Iklan Diskopukm Aceh
Iklan Diskopukm Aceh

Dugaan Pekerja Anak dan Pelanggaran Ketenagakerjaan di Cafe Resto Ummika, Aparat Diminta Bertindak

IMG 20250510 WA0063
Tampak depan Cafe Resto Ummika di Pringsewu yang tengah menjadi sorotan atas dugaan pelanggaran ketenagakerjaan. (Ist)

PRINGSEWU — Cafe Resto Ummika yang berlokasi di wilayah Pringsewu, Lampung, tengah menjadi sorotan publik setelah muncul dugaan praktik pelanggaran ketenagakerjaan, termasuk mempekerjakan anak di bawah umur serta perlakuan tidak manusiawi terhadap karyawan, Sabtu (10/5/25).

Desakan kepada aparat penegak hukum dan instansi terkait seperti Dinas Ketenagakerjaan dan Komisi Nasional Perlindungan Anak semakin menguat.
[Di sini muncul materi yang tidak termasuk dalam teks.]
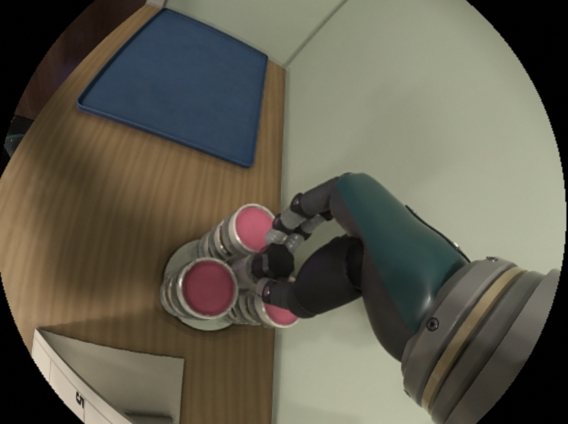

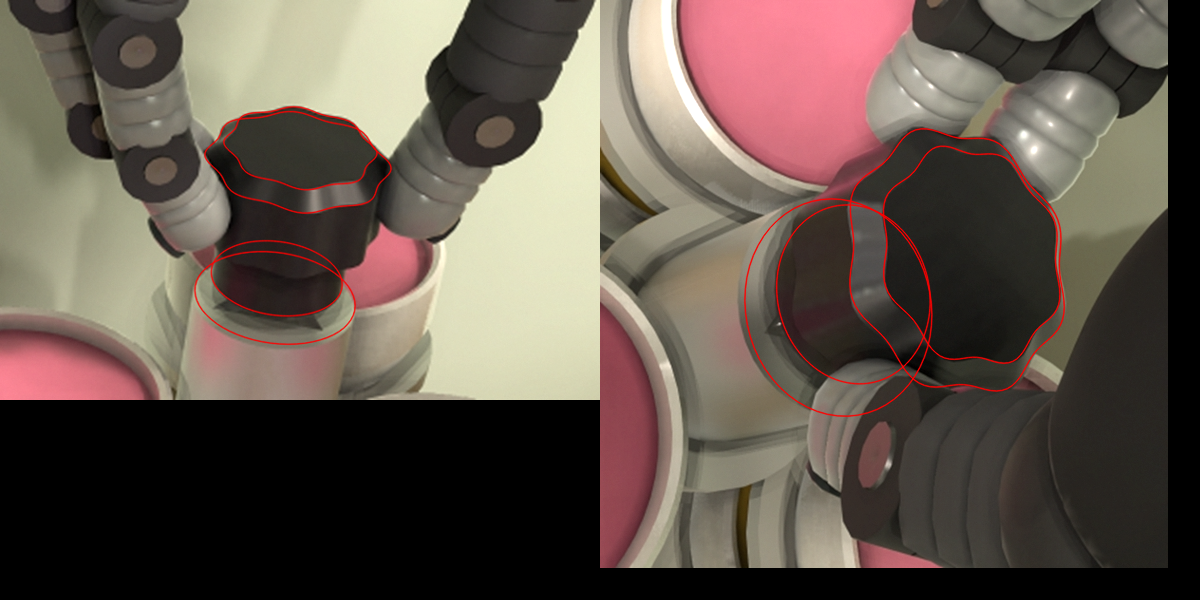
Hal ini menyusul kesaksian dari DW (18), seorang mantan karyawan, yang mengungkap adanya indikasi pelibatan anak-anak berusia di bawah 18 tahun dalam operasional kafe tersebut.

DW menyatakan bahwa saat pertama kali bekerja di Cafe Resto Ummika, usianya 18 tahun. Namun, ia mengetahui bahwa beberapa rekannya mulai bekerja saat masih berusia 17 tahun atau bahkan lebih muda. Mereka direkrut dari berbagai daerah, antara lain Kota Agung, Bulog, dan Cuku Balak.
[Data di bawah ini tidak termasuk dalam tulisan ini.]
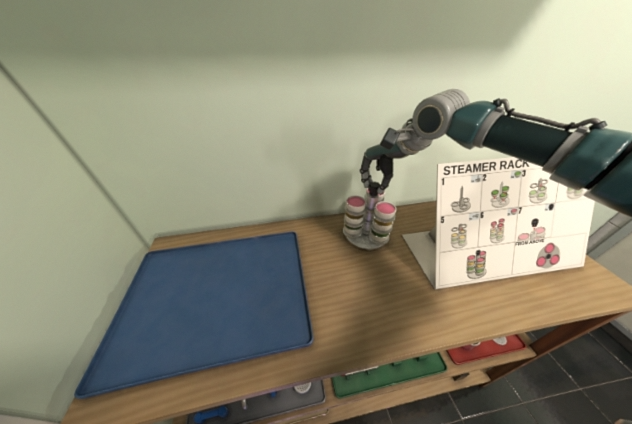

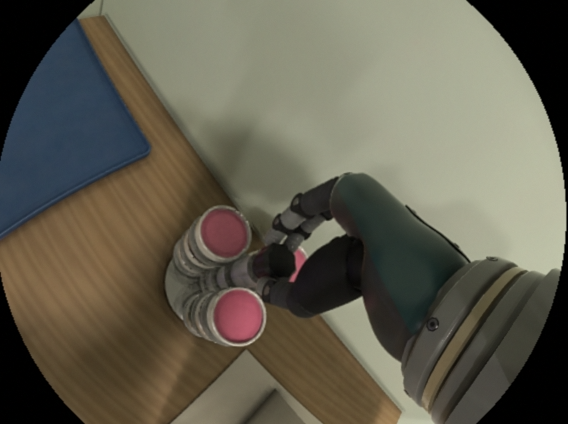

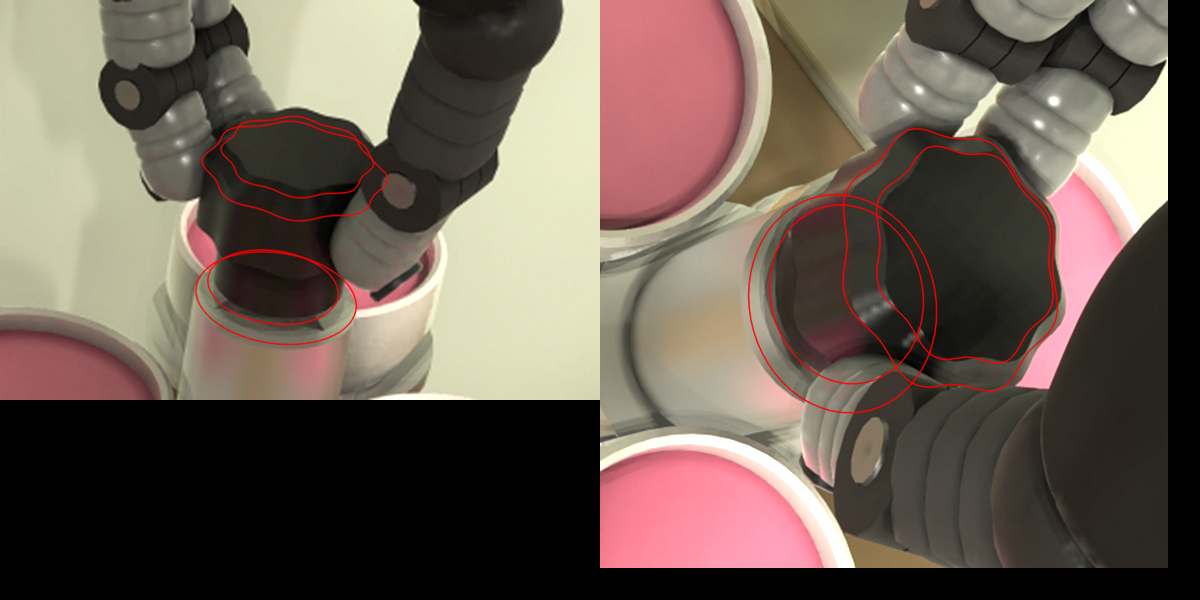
Menurut DW, manajemen menjanjikan sistem kontrak kerja selama enam bulan dengan gaji sebesar Rp1 juta per bulan. Namun, janji itu tidak disertai dengan kontrak tertulis. Meskipun demikian, para pekerja tetap dikenakan berbagai aturan dan sanksi seolah-olah mereka telah menandatangani perjanjian resmi.

BACA JUGA:  Langkah Tegas Kapolres Pringsewu dalam Cegah Narkoba Lewat Pembatasan Hiburan

“Tidak ada tanda tangan kontrak, tapi tetap diberlakukan sanksi seperti sudah terikat kontrak,” ujarnya kepada media.

DW juga mengungkap praktik pemotongan gaji sepihak yang dianggap tidak wajar. Potongan dikenakan dengan alasan-alasan sepele, seperti terlambat bangun tidur, salah menata meja, atau menumpahkan air saat bekerja. Ia menambahkan bahwa jam kerja berlangsung sangat panjang, bahkan melewati batas waktu istirahat yang manusiawi.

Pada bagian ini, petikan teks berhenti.